Ganga Bruta (1933)
Um homem (Durval Bellini) casa com uma mulher (Lu Marival), descobre que ela não era pura na noite de núpcias. Revoltado, ele elimina a mulher. Ele vai a julgamento e é absolvido por unanimidade. Sai da cidade grande, enriquece com sua usina, conhece uma jovem (Déa Selva) e acaba se apaixonando por ela. A garota tem um noivo (Décio Murillo), que, ao descobrir o romance, parte para o confronto.
Não há nada na trama que sinalize a importância desse clássico da Cinédia. É pura arte imagética, forma sobrepondo-se ao conteúdo, cinema em estado bruto, obra-prima do pioneiro diretor Humberto Mauro, falecido em 05 de Novembro, de 1983. No mesmo dia, mês e ano, nascia este que vos escreve.

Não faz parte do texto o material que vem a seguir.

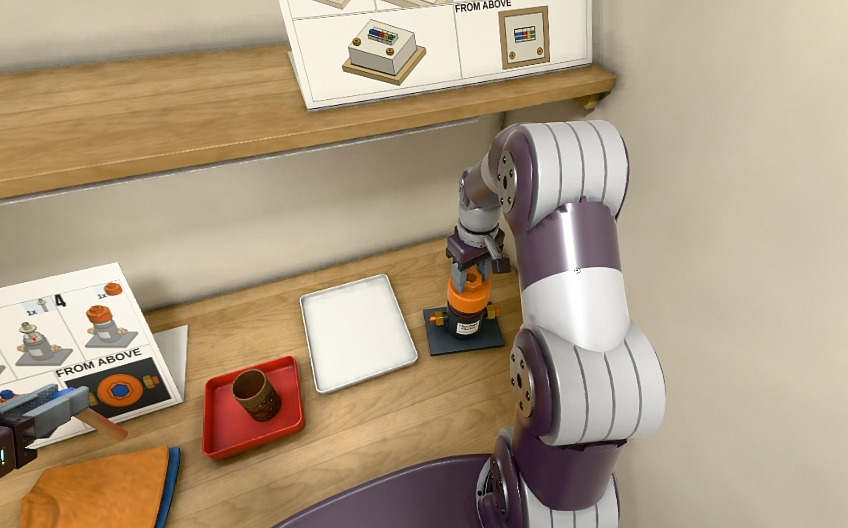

Iniciado em 1931, o longa mudo sofreu atrasos consideráveis. O produtor Adhemar Gonzaga sonhava rodar o projeto na Amazônia, o que acabou não acontecendo, com problemas de verba e carência de filme. Ainda assim, a produção simbolizava uma maturidade profissional do cinema nacional, com cenas internas captadas por quatro câmeras, algo usual na Hollywood da época, porém, novo para os nossos padrões de outrora.
Quando foi lançado, em 1933, já inserido numa sociedade deslumbrada com o cinema sonoro, o projeto teve que ser adaptado para a nova demanda, com a inserção de trechos de áudio, diálogos, ruídos e canções. O mais bonito é constatar que, a despeito destas modificações, o silêncio continua sendo o aspecto mais interessante e criativo no resultado final. O som, uma inovação na época, analisado hoje, é o elemento datado, enquanto a poesia visual de Mauro segue relevante.
O que muda na mente do protagonista, do primeiro casamento, que inicia a trama, ao segundo casamento, no desfecho? O primeiro crime cometido foi consciente, o segundo foi involuntário, o rapaz acaba se afogando (simbolicamente, em seu próprio ódio), ainda que o homem tenha resgatado ele das águas. Vale destacar o simbolismo do afogamento, uma espécie de novo nascimento, já que o resgate da jovem que estava se afogando foi o gatilho emocional que despertou a paixão dele. Outro símbolo que se repete é o do crucifixo, presente na montagem da cena do casamento final, metaforicamente dando àquele ritual o peso do sacrifício cristão, em que dois pecadores se unem na esperança da remissão.
O tom é irônico, o ser humano é o diamante bruto, frágil, inseguro, carente. O exílio na cidade do interior não se mostrou garantia de paz, muito menos interna. A pureza física da jovem não significava pureza moral, a garota se divertia jogando com os sentimentos dos dois personagens. Ao subverter estes valores, o roteiro se mostra à frente de seu tempo. Em sua dinâmica montagem claramente inspirada pelo trabalho de Eisenstein e Dziga Vertov, a relação romântica é insinuada em uma sequência que mostra os operários trabalhando na usina, ferramentas operando como símbolos.
Vale salientar a competência da montagem na sequência de luta no bar, ainda hoje, um primor de ritmo. É lindo também o flashback despertado por um violão em seresta, um recurso que, somado aos ângulos e planos inovadores, representa uma audácia criativa ainda rara em nossa trôpega indústria.
Humberto Mauro continua sendo, especialmente em nosso período pobre atual, dominado pela estética televisiva na tela grande, um dos poucos realizadores brasileiros que verdadeiramente compreendem o potencial da Sétima Arte.